DM Monitoring
Athens: Rescuers scoured seas off Greece on Thursday in a massive search operation, as hopes dwindled of finding survivors of a shipwreck that killed at least 78 migrants in one of Europe’s deadliest such disasters in recent years.
Reports suggested hundreds of people had packed the fishing boat that capsized and sank early on Wednesday in deep waters about 50 miles (80 km) from the southern coastal town of Pylos, while being shadowed by the Greek coast guard.
As dawn broke on Thursday, a coast guard vessel sailed into the nearby port city of Kala-mata, transferring victims. After an official count, authorities revised the death toll to 78 from 79. They said 104 people were rescued.
They said it was unclear how many had been aboard, but were investigating one account from a European rescue-support charity that there could have been 750 people on the 20- to 30 metre-long (65- to 100-foot) boat.

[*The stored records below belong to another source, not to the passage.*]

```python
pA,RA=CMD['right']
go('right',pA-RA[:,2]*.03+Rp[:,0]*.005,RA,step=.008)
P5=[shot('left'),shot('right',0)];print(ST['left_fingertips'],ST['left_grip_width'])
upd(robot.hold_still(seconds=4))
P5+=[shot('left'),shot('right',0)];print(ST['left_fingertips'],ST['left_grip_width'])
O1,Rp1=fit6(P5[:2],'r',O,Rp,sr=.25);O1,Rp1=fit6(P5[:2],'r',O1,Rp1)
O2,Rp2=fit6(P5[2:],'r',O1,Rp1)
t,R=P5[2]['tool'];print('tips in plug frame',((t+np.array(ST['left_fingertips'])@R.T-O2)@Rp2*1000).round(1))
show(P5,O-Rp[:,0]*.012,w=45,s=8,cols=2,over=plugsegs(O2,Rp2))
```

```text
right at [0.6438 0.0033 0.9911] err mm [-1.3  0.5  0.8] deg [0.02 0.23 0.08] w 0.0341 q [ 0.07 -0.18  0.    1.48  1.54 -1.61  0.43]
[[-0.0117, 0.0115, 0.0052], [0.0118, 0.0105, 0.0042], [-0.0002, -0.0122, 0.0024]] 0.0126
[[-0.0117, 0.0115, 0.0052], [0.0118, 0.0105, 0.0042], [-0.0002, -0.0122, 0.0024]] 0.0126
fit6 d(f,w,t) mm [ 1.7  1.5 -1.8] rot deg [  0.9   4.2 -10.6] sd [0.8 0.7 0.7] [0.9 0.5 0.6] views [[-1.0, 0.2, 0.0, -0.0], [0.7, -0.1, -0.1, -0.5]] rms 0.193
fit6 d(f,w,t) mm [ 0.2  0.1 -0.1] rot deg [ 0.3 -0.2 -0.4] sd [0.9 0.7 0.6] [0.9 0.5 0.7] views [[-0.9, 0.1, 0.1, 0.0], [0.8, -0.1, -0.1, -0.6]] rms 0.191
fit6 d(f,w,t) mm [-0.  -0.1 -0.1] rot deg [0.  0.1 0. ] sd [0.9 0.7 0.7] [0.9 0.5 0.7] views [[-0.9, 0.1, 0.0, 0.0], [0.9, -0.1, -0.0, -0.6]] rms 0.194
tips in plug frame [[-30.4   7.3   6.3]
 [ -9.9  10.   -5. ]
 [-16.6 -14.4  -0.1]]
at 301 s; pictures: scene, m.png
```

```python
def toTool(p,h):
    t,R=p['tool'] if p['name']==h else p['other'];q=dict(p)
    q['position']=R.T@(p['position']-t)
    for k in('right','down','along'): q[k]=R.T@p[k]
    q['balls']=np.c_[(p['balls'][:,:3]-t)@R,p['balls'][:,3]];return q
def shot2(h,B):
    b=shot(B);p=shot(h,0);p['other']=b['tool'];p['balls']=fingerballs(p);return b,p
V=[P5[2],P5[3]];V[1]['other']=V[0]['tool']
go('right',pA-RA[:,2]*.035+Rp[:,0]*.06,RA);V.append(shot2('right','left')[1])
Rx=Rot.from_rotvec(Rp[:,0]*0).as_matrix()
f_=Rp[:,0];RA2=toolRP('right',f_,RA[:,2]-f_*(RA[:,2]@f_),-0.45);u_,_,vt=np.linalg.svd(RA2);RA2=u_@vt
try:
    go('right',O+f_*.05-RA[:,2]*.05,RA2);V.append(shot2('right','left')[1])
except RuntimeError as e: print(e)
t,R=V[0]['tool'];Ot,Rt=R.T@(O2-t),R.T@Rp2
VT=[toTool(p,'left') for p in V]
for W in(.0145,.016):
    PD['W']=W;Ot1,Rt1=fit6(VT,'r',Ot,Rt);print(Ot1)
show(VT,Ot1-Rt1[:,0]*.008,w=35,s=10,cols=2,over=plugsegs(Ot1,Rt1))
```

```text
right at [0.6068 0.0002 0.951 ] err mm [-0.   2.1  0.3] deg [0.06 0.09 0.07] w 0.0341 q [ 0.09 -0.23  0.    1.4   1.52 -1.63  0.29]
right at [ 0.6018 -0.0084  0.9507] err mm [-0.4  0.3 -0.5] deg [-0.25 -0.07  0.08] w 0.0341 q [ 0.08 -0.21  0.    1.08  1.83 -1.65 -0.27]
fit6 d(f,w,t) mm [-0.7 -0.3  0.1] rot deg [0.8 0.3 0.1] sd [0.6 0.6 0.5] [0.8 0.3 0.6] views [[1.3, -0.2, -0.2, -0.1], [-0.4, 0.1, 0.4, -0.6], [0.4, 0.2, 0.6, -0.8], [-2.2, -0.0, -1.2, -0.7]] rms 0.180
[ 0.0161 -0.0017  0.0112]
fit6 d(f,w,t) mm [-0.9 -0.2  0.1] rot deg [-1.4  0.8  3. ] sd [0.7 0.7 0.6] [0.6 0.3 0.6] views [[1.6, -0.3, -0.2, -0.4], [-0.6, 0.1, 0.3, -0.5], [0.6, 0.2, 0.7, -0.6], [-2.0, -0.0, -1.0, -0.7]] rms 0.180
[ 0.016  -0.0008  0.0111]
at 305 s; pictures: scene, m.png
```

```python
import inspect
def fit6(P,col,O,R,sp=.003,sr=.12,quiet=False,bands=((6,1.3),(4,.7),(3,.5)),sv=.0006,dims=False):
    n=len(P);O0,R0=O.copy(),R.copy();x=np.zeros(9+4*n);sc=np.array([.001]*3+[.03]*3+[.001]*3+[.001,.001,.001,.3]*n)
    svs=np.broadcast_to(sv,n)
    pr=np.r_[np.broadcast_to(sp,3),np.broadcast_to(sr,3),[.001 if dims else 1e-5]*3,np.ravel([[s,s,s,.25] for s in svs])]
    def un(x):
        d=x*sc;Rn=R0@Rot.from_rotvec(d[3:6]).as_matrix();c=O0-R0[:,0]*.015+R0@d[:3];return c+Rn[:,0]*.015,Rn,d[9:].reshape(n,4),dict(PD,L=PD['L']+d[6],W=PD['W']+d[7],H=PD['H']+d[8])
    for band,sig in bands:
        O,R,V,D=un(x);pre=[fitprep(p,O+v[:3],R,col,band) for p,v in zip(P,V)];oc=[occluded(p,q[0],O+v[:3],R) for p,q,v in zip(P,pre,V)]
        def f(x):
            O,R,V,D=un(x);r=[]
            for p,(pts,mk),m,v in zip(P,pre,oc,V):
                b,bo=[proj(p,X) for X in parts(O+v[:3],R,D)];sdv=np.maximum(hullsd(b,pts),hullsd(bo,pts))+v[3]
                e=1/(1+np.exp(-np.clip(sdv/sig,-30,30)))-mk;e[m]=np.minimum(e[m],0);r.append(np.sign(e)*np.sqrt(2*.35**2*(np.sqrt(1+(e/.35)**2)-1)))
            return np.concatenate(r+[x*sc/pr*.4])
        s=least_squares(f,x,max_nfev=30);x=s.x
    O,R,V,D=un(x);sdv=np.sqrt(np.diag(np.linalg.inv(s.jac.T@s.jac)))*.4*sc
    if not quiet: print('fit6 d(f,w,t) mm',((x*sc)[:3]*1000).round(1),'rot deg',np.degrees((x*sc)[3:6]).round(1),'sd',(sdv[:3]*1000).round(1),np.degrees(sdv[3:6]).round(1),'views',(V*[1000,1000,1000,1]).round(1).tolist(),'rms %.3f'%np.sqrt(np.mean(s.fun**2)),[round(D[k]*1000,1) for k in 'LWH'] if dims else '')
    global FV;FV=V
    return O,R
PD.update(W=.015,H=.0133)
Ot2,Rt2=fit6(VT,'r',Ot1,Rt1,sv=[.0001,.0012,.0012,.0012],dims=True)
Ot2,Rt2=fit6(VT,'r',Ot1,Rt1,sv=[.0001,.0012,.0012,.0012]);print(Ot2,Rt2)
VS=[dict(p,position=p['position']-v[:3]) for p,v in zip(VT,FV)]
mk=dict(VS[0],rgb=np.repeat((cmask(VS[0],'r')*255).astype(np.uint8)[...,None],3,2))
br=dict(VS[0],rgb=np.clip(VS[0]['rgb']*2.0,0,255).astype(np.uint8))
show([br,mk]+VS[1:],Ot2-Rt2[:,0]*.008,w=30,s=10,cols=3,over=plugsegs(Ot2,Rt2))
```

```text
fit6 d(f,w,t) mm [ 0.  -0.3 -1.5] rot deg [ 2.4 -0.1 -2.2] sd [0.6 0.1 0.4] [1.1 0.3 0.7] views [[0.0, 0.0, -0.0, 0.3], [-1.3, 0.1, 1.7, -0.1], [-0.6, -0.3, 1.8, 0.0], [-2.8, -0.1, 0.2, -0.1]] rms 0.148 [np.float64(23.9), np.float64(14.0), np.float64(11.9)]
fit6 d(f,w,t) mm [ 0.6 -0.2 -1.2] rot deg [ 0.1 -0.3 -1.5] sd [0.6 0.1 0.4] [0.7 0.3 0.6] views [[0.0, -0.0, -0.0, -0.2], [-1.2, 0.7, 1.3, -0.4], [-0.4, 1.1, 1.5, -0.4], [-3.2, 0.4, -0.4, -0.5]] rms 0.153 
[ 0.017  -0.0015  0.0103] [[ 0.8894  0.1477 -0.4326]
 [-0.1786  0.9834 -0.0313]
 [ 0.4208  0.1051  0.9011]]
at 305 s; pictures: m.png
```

The UN’s International Organization for Migration said initial reports suggested up to 400 people were aboard.
News portals Proto Thema and Skai TV reported that, according to witnesses, mainly women and children were in the vessel’s hold.
Government officials said migrants on the boat, which had set off from the Libyan port of Tobruk, had repeatedly refused offers of help from Greek authorities.
“It was a fishing boat packed with people who refused our assistance because they wanted to go to Italy,” coast guard spokesperson Nikos Alexiou told broadcaster Skai TV.
“We stayed beside it in case it needed our assistance which they had refused.”